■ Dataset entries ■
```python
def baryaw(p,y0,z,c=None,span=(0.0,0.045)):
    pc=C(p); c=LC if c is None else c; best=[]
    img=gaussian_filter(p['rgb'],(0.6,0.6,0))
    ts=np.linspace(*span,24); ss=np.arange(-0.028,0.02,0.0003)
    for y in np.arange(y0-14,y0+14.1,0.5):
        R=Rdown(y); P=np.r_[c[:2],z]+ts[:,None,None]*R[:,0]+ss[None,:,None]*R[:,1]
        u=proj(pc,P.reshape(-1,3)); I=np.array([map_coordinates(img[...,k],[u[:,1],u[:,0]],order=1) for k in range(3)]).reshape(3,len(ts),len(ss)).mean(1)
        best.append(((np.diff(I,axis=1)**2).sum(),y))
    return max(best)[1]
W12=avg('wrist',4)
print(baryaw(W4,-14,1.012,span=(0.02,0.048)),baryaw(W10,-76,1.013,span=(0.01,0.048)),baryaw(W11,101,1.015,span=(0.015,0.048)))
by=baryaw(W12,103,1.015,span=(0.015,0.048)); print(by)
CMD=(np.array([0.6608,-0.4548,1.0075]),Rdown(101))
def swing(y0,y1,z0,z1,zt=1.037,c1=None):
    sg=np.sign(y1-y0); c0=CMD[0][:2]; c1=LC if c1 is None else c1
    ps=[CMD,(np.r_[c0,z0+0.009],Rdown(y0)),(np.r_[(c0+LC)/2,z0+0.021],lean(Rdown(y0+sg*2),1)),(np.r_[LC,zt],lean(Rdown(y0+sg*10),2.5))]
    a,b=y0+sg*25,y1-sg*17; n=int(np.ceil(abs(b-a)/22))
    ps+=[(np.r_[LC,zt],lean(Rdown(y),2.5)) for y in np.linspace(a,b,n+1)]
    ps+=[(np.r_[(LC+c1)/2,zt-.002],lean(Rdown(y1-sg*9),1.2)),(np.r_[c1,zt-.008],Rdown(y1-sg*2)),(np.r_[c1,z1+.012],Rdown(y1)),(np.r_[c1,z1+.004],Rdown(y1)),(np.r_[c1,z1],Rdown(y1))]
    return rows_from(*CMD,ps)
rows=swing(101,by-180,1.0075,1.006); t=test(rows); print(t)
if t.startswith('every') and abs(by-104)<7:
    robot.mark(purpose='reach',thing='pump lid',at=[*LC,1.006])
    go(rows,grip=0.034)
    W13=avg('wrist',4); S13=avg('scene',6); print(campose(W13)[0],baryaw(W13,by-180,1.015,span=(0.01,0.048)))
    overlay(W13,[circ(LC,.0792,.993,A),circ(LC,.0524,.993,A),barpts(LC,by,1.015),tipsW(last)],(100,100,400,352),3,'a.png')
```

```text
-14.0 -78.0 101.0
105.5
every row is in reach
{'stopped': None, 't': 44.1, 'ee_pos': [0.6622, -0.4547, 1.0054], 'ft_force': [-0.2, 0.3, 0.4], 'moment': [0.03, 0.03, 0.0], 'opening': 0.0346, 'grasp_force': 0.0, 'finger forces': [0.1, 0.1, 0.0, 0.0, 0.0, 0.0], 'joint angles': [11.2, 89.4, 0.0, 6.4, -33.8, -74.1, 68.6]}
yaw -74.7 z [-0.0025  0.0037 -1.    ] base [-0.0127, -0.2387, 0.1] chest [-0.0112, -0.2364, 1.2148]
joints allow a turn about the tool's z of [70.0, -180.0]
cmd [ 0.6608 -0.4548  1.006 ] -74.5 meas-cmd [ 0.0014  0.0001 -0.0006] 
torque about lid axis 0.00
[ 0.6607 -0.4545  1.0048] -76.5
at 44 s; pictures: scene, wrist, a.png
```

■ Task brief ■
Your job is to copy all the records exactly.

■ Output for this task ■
```python
def baryaw(p,y0,z,c=None,span=(0.0,0.045)):
    pc=C(p); c=LC if c is None else c; best=[]
    img=gaussian_filter(p['rgb'],(0.6,0.6,0))
    ts=np.linspace(*span,24); ss=np.arange(-0.028,0.02,0.0003)
    for y in np.arange(y0-14,y0+14.1,0.5):
        R=Rdown(y); P=np.r_[c[:2],z]+ts[:,None,None]*R[:,0]+ss[None,:,None]*R[:,1]
        u=proj(pc,P.reshape(-1,3)); I=np.array([map_coordinates(img[...,k],[u[:,1],u[:,0]],order=1) for k in range(3)]).reshape(3,len(ts),len(ss)).mean(1)
        best.append(((np.diff(I,axis=1)**2).sum(),y))
    return max(best)[1]
W12=avg('wrist',4)
print(baryaw(W4,-14,1.012,span=(0.02,0.048)),baryaw(W10,-76,1.013,span=(0.01,0.048)),baryaw(W11,101,1.015,span=(0.015,0.048)))
by=baryaw(W12,103,1.015,span=(0.015,0.048)); print(by)
CMD=(np.array([0.6608,-0.4548,1.0075]),Rdown(101))
def swing(y0,y1,z0,z1,zt=1.037,c1=None):
    sg=np.sign(y1-y0); c0=CMD[0][:2]; c1=LC if c1 is None else c1
    ps=[CMD,(np.r_[c0,z0+0.009],Rdown(y0)),(np.r_[(c0+LC)/2,z0+0.021],lean(Rdown(y0+sg*2),1)),(np.r_[LC,zt],lean(Rdown(y0+sg*10),2.5))]
    a,b=y0+sg*25,y1-sg*17; n=int(np.ceil(abs(b-a)/22))
    ps+=[(np.r_[LC,zt],lean(Rdown(y),2.5)) for y in np.linspace(a,b,n+1)]
    ps+=[(np.r_[(LC+c1)/2,zt-.002],lean(Rdown(y1-sg*9),1.2)),(np.r_[c1,zt-.008],Rdown(y1-sg*2)),(np.r_[c1,z1+.012],Rdown(y1)),(np.r_[c1,z1+.004],Rdown(y1)),(np.r_[c1,z1],Rdown(y1))]
    return rows_from(*CMD,ps)
rows=swing(101,by-180,1.0075,1.006); t=test(rows); print(t)
if t.startswith('every') and abs(by-104)<7:
    robot.mark(purpose='reach',thing='pump lid',at=[*LC,1.006])
    go(rows,grip=0.034)
    W13=avg('wrist',4); S13=avg('scene',6); print(campose(W13)[0],baryaw(W13,by-180,1.015,span=(0.01,0.048)))
    overlay(W13,[circ(LC,.0792,.993,A),circ(LC,.0524,.993,A),barpts(LC,by,1.015),tipsW(last)],(100,100,400,352),3,'a.png')
```

```text
-14.0 -78.0 101.0
105.5
every row is in reach
{'stopped': None, 't': 44.1, 'ee_pos': [0.6622, -0.4547, 1.0054], 'ft_force': [-0.2, 0.3, 0.4], 'moment': [0.03, 0.03, 0.0], 'opening': 0.0346, 'grasp_force': 0.0, 'finger forces': [0.1, 0.1, 0.0, 0.0, 0.0, 0.0], 'joint angles': [11.2, 89.4, 0.0, 6.4, -33.8, -74.1, 68.6]}
yaw -74.7 z [-0.0025  0.0037 -1.    ] base [-0.0127, -0.2387, 0.1] chest [-0.0112, -0.2364, 1.2148]
joints allow a turn about the tool's z of [70.0, -180.0]
cmd [ 0.6608 -0.4548  1.006 ] -74.5 meas-cmd [ 0.0014  0.0001 -0.0006] 
torque about lid axis 0.00
[ 0.6607 -0.4545  1.0048] -76.5
at 44 s; pictures: scene, wrist, a.png
```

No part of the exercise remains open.